とて、殊の外、大切にするやうすにてありし。」

とぞ。

[やぶちゃん注:「後水尾院の八の宮諒純親王」当該ウィキによれば、良純入道親王(慶長八(一六〇四)年~寛文九(一六六九)年)は、江戸『初期の皇族。後陽成天皇の第』八『皇子で』、『母は典侍庭田具子(権大納言庭田重具の娘)。当初は徳川家康の猶子として直輔親王と名乗った。知恩院初代門跡。通称は八宮』。『後陽成天皇の第八皇子として誕生』し、五『歳の時に知恩院門跡に治定されて同寺に入るが、出家は先送りされる。

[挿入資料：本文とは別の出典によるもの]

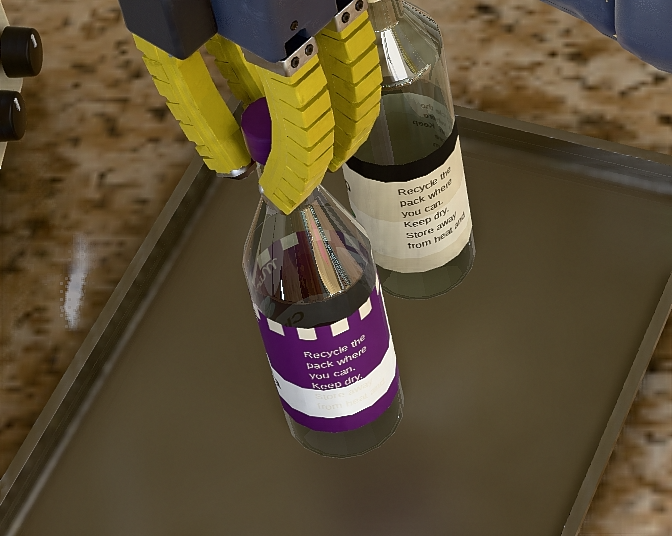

その後、慶長』一九(一六一四)年に『親王宣下を受けて直輔親王と名乗られ、翌元和元年』『に徳川家康の猶子となった』元和五年九月十七日(一六一九年十月二十四日)、十六『歳の時、満誉尊照を戒師として出家・得度を行って、良純と名乗る。ところが』寛永二十年十一月十一日(一六四三年十二月二十一日)に『突如』、『甲斐国天目山に配流される。理由としては』、『寺務を巡る大衆との対立、酒乱による乱行、江戸幕府の朝廷および寺院への介入を非難する言辞を行った』とか、或いは『待遇に不満、出家に不満等、諸説が伝わるが』、『飾り物である門跡の地位への不満と』、『江戸幕府からの圧迫に対する不満があったとする見方では一致している。後に甲府の興因寺(甲府市下積翠寺町)に移されて幽閉された』。万治二(一六五九)年、五十六歳の時、『勅許によって帰京するが、知恩院ではなく』、『泉涌寺に居住』し、『その後』、『北野で還俗して隠退生活を送った。後に以心庵と号す』。六十七『歳で没して泉涌寺に葬られ、専蓮社行誉心阿自在良尚大僧正の諡号が贈られた』。明和五(一七六八)年の『百回忌に際し』、『名誉回復が図られて』、『改めて無礙光院宮良純大和尚の諡号が贈られた』とある。]